The problem is, the markets are always different. It is hard to compare a Top 40 from one market and sya it should be more like such and such from another.
Back in the early 90's, I remember all the great dance hits that B96 played, and the commercials they ran where you could vote for a song to be on the playlist or not all day long. It was one song per day. I remember Queen "Bohemian Rhapsody" being on that station ALL THE TIME. Of course, to be fair, Wayne's World was a big movie at the time and that was a refurbished hit again, but still that song could never be considered viable on B96 today.
I remember the Flame Throwin' 5, and they sounded like a big city radio station should sound. Eddie and Jobo were hip, and this was before they got canned and came back.
But, from what I could tell, it just seemed like a true straight forward Top 40 was not something that you could find in Chicago. Given its diversity, Chicago will probably never see a true top 40 station.
The true Top 40 lists are segmented. If you lean rhythmic, you alienate the people who like rock and the various crossover country songs. If you play dance, your true "hip-hop" listeners will bale on you, because they have so many other options now. If you go rock/pop, those who like any kind of rap will go elsewhere.
They are stuck in that they cannot really target the latino market like they used to. Dance was a great thing because they picked up that crowd and that kind of music was the closest they could get to the forming "regeatone" (sp?) format. The room for error now is slim. Having a competitor in the market is hurting them because they do not have that market like they did before. B96 unfortunately is not neccesarily considered the "hip" station to listen to with this generation. Ipod, internet, satelite, cd's, etc. have taken a lot of that audience away from them.
B96 is too young sounding to attract any of the crowd that listened to them back in the 80's or the 90's. Their morning show needs an overhaul. Eddie and Jobo need to go to an older sounding format to regain their old listeners.
So B96 dumps Eddie and Jobo, who do they put in in mornings. Holla and Bling Bling?? No, not unless they plan on dedicating themselves to this hip hop and hits format long term. They will do fine ratings wise, but they will not fit in to the format if they make any kind of change to go more pop, and actually will sound very fake if they were to become a true hip hop station, they would alienate their new core audience.

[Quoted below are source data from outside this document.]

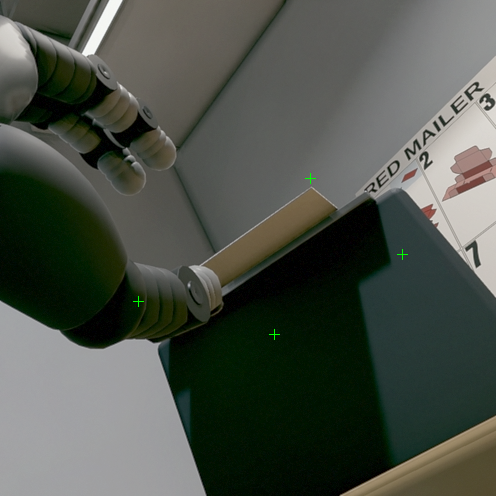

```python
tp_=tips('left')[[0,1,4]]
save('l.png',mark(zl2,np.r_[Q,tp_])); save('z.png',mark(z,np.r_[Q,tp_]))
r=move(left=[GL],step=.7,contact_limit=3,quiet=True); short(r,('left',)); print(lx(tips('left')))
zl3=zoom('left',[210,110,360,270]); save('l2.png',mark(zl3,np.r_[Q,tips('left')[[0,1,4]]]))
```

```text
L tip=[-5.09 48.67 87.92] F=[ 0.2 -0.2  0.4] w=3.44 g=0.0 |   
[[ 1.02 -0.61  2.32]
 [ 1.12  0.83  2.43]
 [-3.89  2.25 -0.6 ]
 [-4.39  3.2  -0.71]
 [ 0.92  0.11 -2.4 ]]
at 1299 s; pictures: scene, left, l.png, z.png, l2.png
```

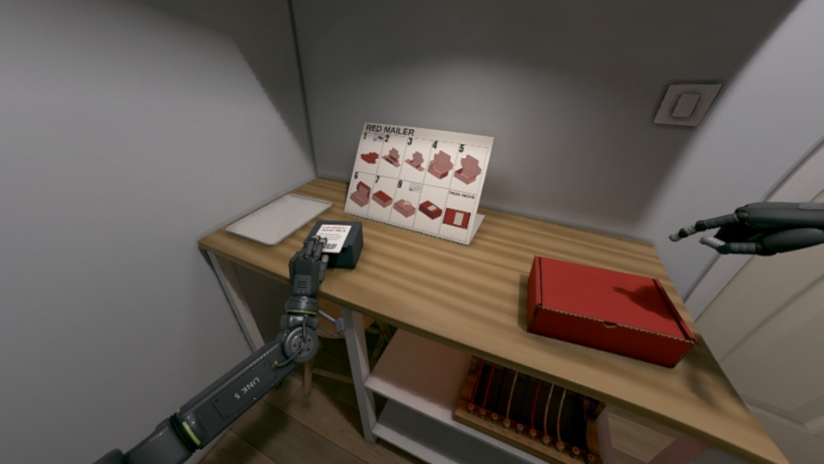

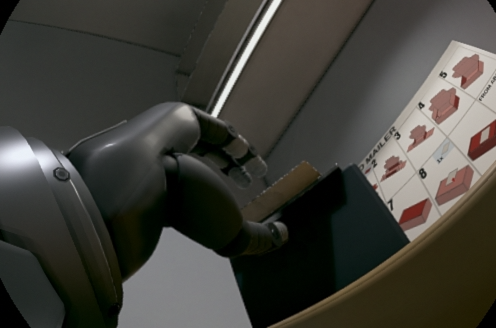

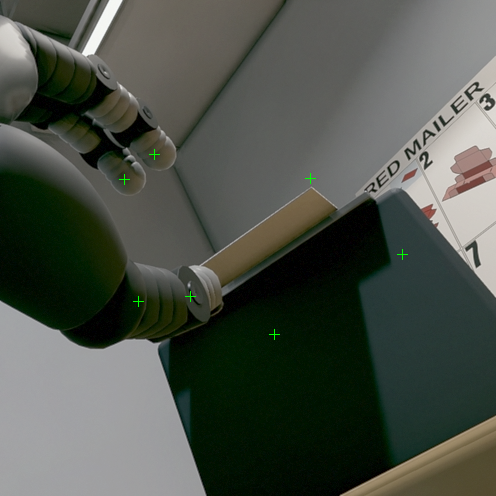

What they will probably have to do is let themselves remain as they are, not commit to any one genre, stay doing what they are doing for now, for a year or two. See if Clear Channel is sick of putting money into a format to get the kind of ratings Kiss gets, and they change to a different style of top 40 or drop the format altogether. At B, if the ratings drop big, they need to do is let Kiss be the true Top 40 station, and either morph into a true hip hop station, and promote the crap out of it, or start their own special format that targets the B96 listeners of the 80's and 90's. They play music that they did back then. Keep Eddie and Jobo, bring back people who worked there in the past, play the hits they played back in the day, and market it as they did back then, as a true flamethrowing hit music station, but with a focus on the 80's-90's music. Not some dumpy Elton John/Richard Marx leaning crap, and not just the safe Top 40 music hits from back then (MC Hammer, Sir Mix-A-Lot, New Kids on the Block, Madonna, etc.) , but the dance music, the stuff they played back then. I bet a few clubs would buy into that. It would be a true sound only available in Chicago, because no one else would have the guts to try it and no one else could duplicate it exactly the same because it isn't the sound from a different city, it is CHICAGO!!!
Ok, and for those detractors who say well, thats just like going to the oldies format, what do they do when that fades? Well, either go for a new format when you need to do that, or try to become what the hot station in town sounded like when they advanced, so people will associate B96 with how the city sounded when they were younger. So you do late 80's/all of the 90's for now, and when 2010 rolls around, you eliminate the late 80's with the exception of the biggest hits that still would get played in clubs, and focus on the mid 90's/early 2000's. Keep updating it, shelf life for this format should be about 10 years.